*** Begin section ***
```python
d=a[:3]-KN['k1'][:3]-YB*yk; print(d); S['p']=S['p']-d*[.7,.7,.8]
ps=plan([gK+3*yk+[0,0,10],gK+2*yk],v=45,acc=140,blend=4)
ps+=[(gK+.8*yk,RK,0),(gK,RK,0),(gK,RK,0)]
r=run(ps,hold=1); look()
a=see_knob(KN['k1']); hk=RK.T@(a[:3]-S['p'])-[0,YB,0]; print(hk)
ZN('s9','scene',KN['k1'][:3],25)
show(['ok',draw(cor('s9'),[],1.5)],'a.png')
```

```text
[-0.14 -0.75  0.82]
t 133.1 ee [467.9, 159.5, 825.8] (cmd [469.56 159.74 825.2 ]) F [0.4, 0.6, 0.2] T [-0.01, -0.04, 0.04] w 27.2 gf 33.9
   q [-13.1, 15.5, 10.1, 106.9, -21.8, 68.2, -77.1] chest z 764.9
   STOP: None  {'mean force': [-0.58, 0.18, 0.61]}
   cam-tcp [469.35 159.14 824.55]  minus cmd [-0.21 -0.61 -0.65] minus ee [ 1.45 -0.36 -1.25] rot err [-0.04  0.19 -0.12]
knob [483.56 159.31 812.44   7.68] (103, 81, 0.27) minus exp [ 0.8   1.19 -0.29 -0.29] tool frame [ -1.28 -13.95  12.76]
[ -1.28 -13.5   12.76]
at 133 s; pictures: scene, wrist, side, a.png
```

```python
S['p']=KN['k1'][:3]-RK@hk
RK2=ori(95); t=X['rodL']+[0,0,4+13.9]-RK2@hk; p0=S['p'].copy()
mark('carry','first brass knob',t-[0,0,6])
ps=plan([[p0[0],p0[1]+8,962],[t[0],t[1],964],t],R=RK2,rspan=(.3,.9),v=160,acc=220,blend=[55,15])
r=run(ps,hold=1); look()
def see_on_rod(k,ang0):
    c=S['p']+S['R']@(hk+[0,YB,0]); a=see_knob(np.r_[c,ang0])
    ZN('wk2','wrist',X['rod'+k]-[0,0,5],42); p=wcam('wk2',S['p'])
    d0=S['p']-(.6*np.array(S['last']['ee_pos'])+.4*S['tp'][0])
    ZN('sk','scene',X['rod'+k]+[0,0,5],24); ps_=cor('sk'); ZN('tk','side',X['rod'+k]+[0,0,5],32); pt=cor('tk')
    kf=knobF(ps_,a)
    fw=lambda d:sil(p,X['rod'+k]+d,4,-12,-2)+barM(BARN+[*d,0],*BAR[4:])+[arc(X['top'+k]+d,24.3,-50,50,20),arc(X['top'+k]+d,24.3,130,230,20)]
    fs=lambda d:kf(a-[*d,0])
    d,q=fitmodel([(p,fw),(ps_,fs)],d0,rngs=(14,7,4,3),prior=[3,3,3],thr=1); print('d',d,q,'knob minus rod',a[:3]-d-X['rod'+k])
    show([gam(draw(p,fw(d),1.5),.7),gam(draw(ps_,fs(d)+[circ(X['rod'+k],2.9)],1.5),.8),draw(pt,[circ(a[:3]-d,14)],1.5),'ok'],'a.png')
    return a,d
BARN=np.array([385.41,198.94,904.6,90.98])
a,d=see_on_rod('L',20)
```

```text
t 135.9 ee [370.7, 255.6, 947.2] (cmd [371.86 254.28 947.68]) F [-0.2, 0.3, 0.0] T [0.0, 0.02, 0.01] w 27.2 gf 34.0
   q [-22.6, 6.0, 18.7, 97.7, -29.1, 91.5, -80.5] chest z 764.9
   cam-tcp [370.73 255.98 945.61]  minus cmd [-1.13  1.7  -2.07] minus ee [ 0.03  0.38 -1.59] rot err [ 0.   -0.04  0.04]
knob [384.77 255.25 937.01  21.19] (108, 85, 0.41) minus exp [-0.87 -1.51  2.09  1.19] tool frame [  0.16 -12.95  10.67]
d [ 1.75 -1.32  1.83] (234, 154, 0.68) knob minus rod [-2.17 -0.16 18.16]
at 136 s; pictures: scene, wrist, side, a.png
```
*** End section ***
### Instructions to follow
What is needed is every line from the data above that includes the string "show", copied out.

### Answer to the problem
show(['ok',draw(cor('s9'),[],1.5)],'a.png')
    show([gam(draw(p,fw(d),1.5),.7),gam(draw(ps_,fs(d)+[circ(X['rod'+k],2.9)],1.5),.8),draw(pt,[circ(a[:3]-d,14)],1.5),'ok'],'a.png')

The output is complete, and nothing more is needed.